Other operating income slipped marginally to RM9.01 billion from RM9.06 billion, mainly due to an unrealised mark-to-market loss of RM66.4 million on financial liabilities at fair value through profit or loss (FVTPL) and a lower gain of RM629.2 million on disposal of financial assets at FVTPL.
The decline was partly offset by a RM1.00 billion higher realised gain on derivatives, a RM297.6 million increase in foreign exchange gains, a RM767.3 million lower unrealised mark-to-market loss on derivatives, and a RM212.7 million higher gain on disposal of financial investments at fair value through other comprehensive income (FVOCI).
Overhead expenses rose 2.6 per cent to RM14.83 billion, driven by higher personnel costs of RM137.8 million, administrative and general expenses of RM126.4 million, establishment costs of RM106.3 million and marketing expenses of RM8.5 million.
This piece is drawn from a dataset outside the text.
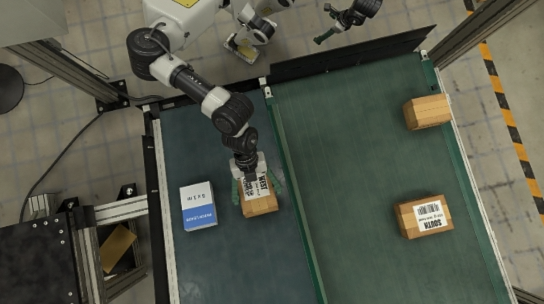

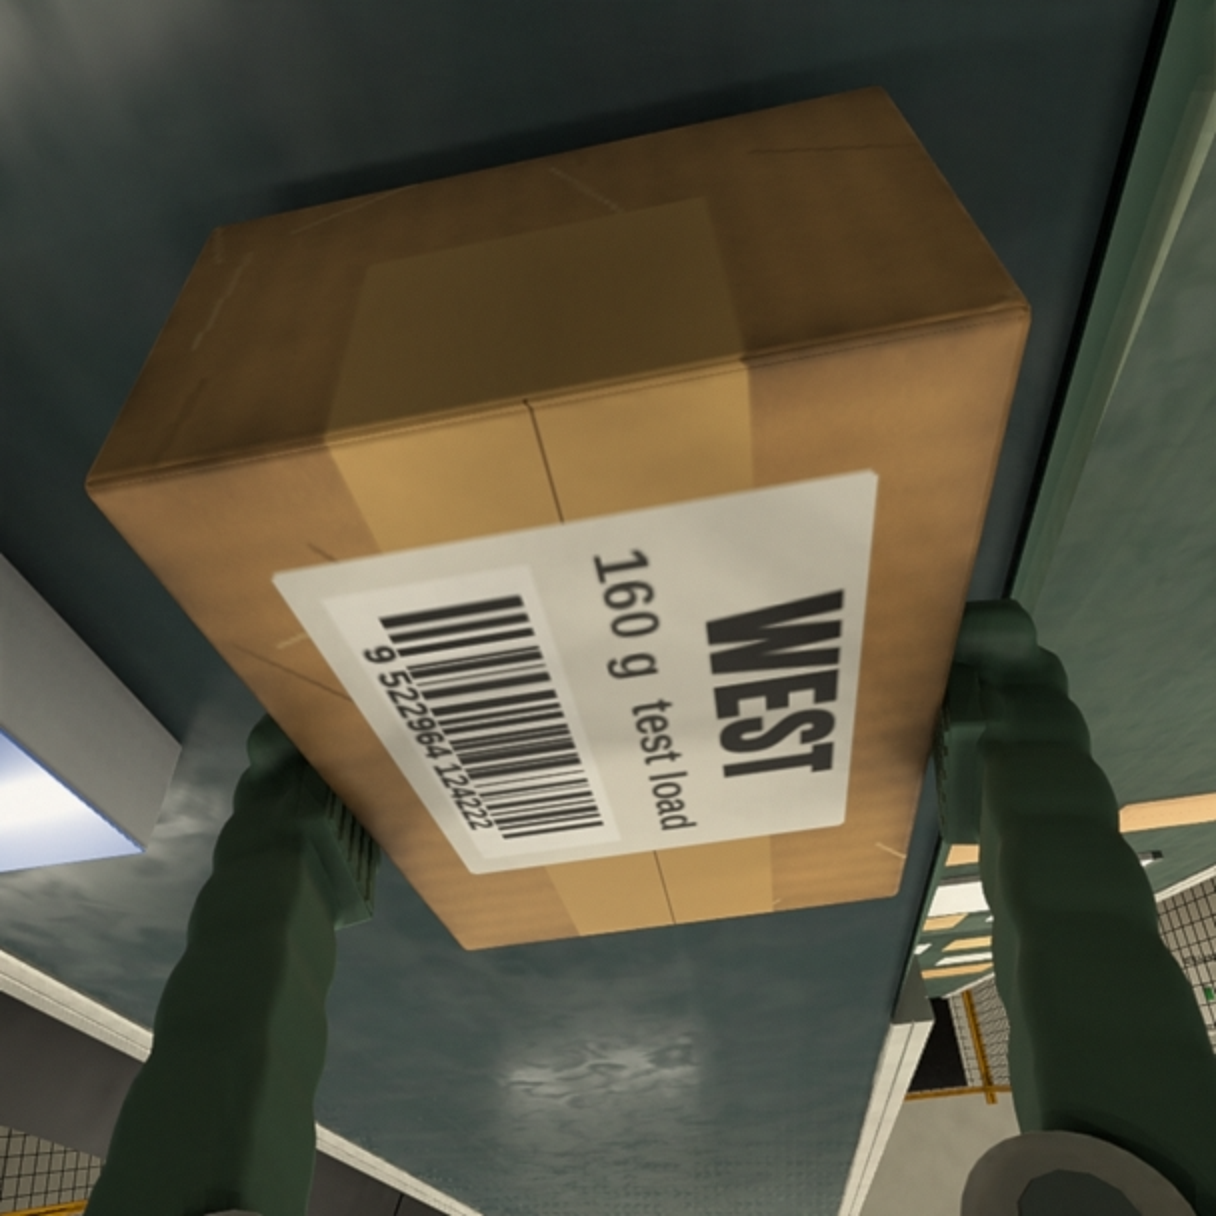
Net allowances for impairment losses on loans, advances, financing and other debts improved by 66.4 per cent to RM562.1 million, while net allowances for impairment losses on financial investments rose to RM847.2 million.
For the fourth quarter (4Q) ended Dec 31, 2025, net profit increased to RM2.67 billion from RM2.53 billion a year earlier, while revenue declined to RM15.81 billion from RM16.73 billion.
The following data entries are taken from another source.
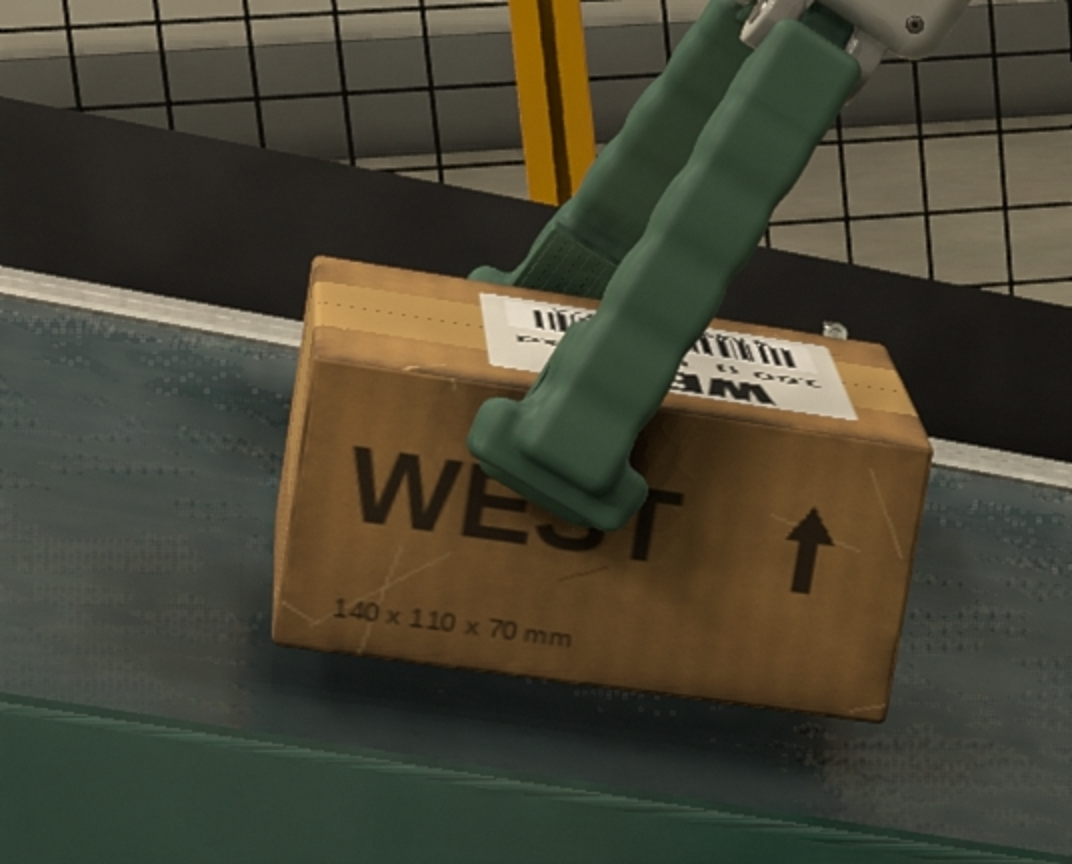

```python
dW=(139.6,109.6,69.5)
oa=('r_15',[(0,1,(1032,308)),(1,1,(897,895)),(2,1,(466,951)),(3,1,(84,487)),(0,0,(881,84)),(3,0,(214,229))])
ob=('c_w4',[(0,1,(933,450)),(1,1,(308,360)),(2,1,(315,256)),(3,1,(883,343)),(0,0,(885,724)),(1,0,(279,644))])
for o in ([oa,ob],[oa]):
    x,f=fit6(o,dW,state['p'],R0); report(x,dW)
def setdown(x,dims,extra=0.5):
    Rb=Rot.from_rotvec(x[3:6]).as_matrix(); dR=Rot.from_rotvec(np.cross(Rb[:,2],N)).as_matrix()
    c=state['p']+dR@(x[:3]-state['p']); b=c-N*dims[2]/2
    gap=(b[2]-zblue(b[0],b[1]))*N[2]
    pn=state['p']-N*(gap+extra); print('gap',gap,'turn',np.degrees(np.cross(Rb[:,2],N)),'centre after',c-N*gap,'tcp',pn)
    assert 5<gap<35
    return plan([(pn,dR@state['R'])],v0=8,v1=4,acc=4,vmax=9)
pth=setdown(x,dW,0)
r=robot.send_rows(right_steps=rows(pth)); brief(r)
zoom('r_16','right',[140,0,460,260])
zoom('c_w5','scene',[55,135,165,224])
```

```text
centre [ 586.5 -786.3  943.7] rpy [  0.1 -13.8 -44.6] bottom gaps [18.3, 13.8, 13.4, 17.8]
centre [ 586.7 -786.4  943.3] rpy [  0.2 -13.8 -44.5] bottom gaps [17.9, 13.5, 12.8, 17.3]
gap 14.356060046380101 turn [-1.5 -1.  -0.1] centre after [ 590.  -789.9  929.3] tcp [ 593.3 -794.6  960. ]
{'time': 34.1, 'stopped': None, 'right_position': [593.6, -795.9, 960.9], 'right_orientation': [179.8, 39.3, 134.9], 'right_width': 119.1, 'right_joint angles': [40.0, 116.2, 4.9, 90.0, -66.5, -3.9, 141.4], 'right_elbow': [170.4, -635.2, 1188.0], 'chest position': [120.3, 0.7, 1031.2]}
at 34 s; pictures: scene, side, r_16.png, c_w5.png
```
Quarterly net interest income and Islamic banking income grew 7.6 per cent year-on-year to RM5.77 billion, while insurance and takaful service results improved to RM584.6 million.
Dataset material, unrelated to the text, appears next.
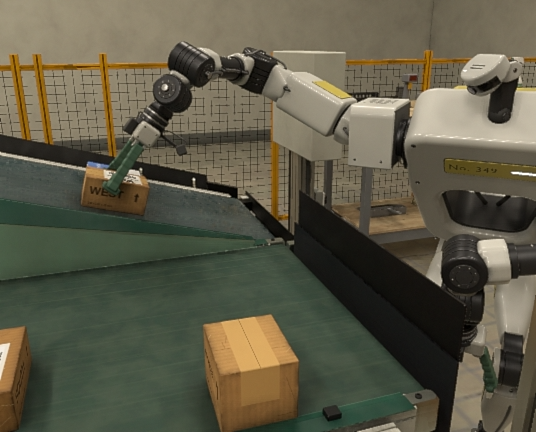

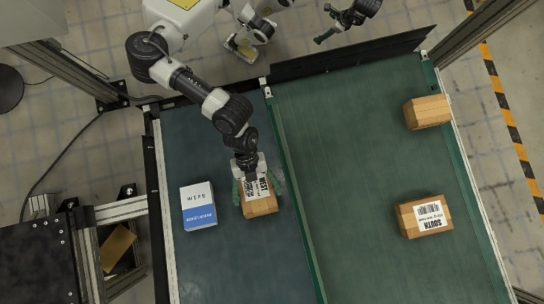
Other operating income fell to RM1.49 million in 4Q, mainly due to a lower unrealised mark-to-market gain of RM1.59 billion on financial liabilities at FVTPL and a RM460.5 million lower gain on disposal of financial assets at FVTPL.
The decline was cushioned by a RM611.9 million lower unrealised mark-to-market loss on derivatives, an unrealised mark-to-market gain of RM444.6 million on financial investments at FVTPL, a net foreign exchange gain of RM75.5 million and a RM191.5 million higher realised gain on derivatives.
Net allowances for impairment losses on loans, advances, financing and other debts fell by RM435.9 million in the quarter, while allowances for impairment losses on financial investments stood at RM175.4 million.
In a separate statement, chairman Tan Sri Ir Zamzamzairani Mohd Isa said the group’s full-year performance reflected the resilience of its diversified franchise and the strength of its balance sheet.
He said Maybank delivered improved profitability and returns while maintaining strong capital and liquidity buffers, underpinned by prudent risk management and disciplined execution.
Group chief financial officer Shafiq Abdul Jabbar said 2025 marked the conclusion of the bank’s M25+ strategy, during which it strengthened its regional franchise, accelerated its digital transformation, and enhanced its customer-centric capabilities.
He said the group grew core fee income, reinforced its deposit franchise, improved asset quality and strengthened capital, while deepening its leadership positions across ASEAN.
Maybank declared a second interim cash dividend of 33 sen per share, bringing total dividends for FY2025 to 63 sen per share, equivalent to a payout ratio of 72.4 per cent and a dividend yield of 6.0 per cent.